Now Mom is a highly pragmatic person and I think she thought that getting on without her husband would be easier than it has been. So she has come up with a 19-point plan for overcoming grief that she recently published in her church bulletin. She believes this is a helpful plan even for people who are not experiencing grief, which is why I am sharing it here. As someone who is perennially harassed by the clock, I have certainly thought a lot about rule number 12, “Never refuse an invitation.”

  1. Do three works of charity every day: (e.g., phone calls, cards, visits, alms to the poor, baking for a friend or neighbour).
  2. Ask others about their troubles and trials.
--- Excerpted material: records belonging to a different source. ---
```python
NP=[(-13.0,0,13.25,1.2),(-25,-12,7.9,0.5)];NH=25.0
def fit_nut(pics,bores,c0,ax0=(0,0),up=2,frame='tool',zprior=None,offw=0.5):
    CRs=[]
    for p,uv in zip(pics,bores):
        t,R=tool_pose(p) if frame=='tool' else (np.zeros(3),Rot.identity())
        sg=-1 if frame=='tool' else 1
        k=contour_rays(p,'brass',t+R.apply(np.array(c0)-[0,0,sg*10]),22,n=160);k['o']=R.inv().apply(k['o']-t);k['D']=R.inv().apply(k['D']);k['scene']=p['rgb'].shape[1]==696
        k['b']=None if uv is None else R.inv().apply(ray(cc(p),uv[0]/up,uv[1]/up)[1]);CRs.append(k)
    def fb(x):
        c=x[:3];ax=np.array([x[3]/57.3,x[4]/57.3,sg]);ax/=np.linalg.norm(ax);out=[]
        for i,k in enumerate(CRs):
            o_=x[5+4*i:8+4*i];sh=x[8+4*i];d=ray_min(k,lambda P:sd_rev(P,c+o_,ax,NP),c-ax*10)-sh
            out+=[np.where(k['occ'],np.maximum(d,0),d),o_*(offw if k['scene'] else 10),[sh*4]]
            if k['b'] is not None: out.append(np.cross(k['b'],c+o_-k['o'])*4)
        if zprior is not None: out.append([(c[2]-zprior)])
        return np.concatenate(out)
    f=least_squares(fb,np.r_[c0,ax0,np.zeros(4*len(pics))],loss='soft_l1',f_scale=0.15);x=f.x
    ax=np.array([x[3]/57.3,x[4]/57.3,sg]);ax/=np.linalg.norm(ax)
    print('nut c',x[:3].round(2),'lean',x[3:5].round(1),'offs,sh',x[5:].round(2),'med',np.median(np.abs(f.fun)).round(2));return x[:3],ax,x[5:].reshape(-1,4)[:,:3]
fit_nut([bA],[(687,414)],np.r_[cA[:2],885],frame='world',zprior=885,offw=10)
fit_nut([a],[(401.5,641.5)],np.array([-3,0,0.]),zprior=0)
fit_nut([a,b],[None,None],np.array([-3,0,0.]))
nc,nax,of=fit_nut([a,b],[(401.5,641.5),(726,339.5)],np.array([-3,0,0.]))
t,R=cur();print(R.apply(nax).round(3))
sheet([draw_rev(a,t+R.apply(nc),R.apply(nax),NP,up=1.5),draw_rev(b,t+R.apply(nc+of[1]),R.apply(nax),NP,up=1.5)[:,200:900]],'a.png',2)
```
  3. Be diligent about your own health. Walk each day, preferably outside for 30 minutes (to get vitamin D).
  4. Climb stairs each day to improve endurance and maintain bone mass.
  5. Take advantage of the sun: work or relax in a room into which the sun is shining.
  6. Share meals with others. Take turns eating together, especially Sunday dinners.
  7. Prepare nutritious meals for yourself. Do some preparation for dinner early in the day so you will be more likely to eat properly at night rather than resort to tea and toast.
  8. Let restful music soothe you.
  9. Vary your routine from what you were used to when your loved one was alive.
  10. Spend time on a hobby.
  11. Treat yourself once in awhile to a, manicure, pedicure, movie, concert.
  12. Never refuse an invitation.
  13. Ask others for favours.
  14. Plan activities where you will be with other people: join clubs, take a fitness/yoga class, do volunteer work.
  15. Have a rest midway through each day.
  16. Plan things to which you can look forward (e.g., a trip, visit from family, etc.).
  17. Keep you mind sharp by playing bridge, doing crosswords, studying a second language, etc.
  18. Make a list of partially completed projects and then start getting them done.
  19. SMILE.

My parents at their 60th wedding anniversary.